At the same time, she writes, “You begin to see things you never imagined humans were capable of.” With hospitals full, the sick wander the streets looking for help. Some of those trapped in Wuhan from elsewhere end up living in tunnels.

She zeros in on dark scenes. She is horrified to see a photograph of a pile of cellphones on the floor of a funeral home. Their owners have been quickly cremated.

She writes about the now infamous Huanan Seafood Wholesale Market, which has been linked to the start of the outbreak. After the market was abandoned, some fish were left behind, she writes, and they “started to emit a wretched stench”.

There were more than a thousand vendors at the market, she writes, and nearly all ran legitimate businesses. She notes that they too are victims.

“I wonder what the site of the market will become in the future,” she writes. “Some people have suggested turning it into a memorial hall dedicated to this calamity.”

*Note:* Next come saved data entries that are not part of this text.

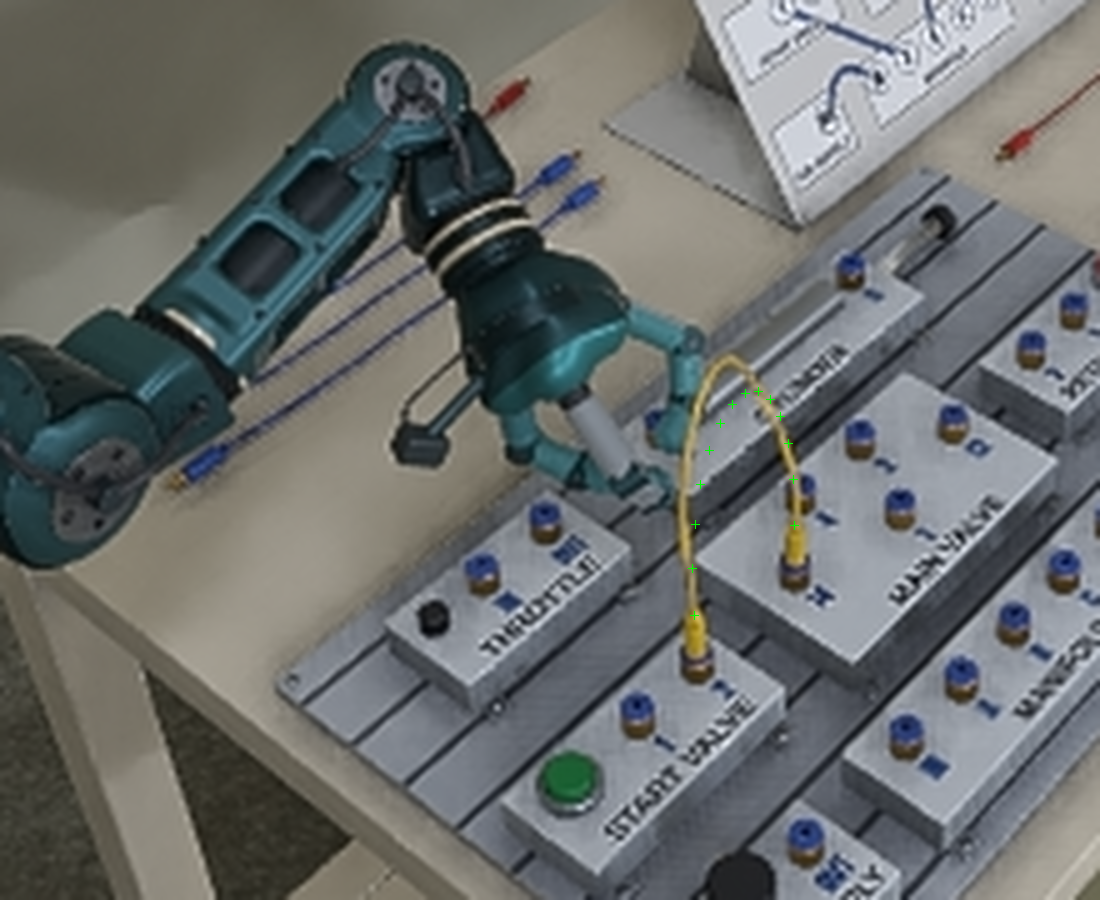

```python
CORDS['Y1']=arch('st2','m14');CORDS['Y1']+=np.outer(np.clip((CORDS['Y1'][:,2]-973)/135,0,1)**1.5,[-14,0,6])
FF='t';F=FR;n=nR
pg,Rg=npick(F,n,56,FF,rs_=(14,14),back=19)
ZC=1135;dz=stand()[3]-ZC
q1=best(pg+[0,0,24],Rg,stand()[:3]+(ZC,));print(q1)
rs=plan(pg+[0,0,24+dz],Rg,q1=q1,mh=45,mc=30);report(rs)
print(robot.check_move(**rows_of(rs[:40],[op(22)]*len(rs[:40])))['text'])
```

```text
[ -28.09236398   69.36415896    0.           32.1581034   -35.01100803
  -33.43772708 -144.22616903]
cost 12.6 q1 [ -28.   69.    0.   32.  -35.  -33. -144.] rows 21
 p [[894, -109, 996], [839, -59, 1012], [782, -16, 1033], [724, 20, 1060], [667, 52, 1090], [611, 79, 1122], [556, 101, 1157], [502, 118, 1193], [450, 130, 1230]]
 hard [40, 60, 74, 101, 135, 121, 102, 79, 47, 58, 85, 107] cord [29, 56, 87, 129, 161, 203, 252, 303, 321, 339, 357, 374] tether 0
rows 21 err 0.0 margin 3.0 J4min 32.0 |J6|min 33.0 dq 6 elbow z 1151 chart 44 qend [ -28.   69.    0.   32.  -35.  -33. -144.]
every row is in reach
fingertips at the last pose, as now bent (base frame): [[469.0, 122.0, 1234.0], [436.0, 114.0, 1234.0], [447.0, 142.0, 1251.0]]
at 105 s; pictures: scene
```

She is alert to rumour, “painted full of tongues,” as Shakespeare understood, and conspiracy theories. She watches as “this virus continues to roam the city like an evil spirit, appearing whenever and wherever it pleases”. She studies the way boredom and terror, not a combination humans are accustomed to, mingle and ferment. Her world has dwindled to the size of her tiny living space.

This is an important and dignified book that nonetheless, in this adept translation by Michael Barry, has its share of dead space and repetition. Wuhan Diary would have been twice as good at half the length. Still, the urgency of this account is impossible to deny.

This book is most scorching in Fang Fang’s calls to hold to account the leaders who downgraded and minimised the virus, wasting nearly three weeks and allowing it to seep into the world at large.
She wants Chinese culture to change, for people to be more willing to admit error, to stand up and take blame.

“We are all aching for the opportunity to really let someone have it,” she writes. “Actually unloading all our anger on someone or something would be a productive psychological outlet for most of us. My daughter once asked her 99-year-old grandfather what his secret to a long life was. His response: ‘Eat a lot of fatty meat, don’t exercise and be sure to curse out anyone who deserves it.’” The society needs to pass a kidney stone.

What advice does Wuhan Diary have for a world emerging from lockdown? What the virus most craves, Fang Fang writes, “is for more people to start venturing outside.” She also writes: “There has to be a way forward that no one has come up with yet.”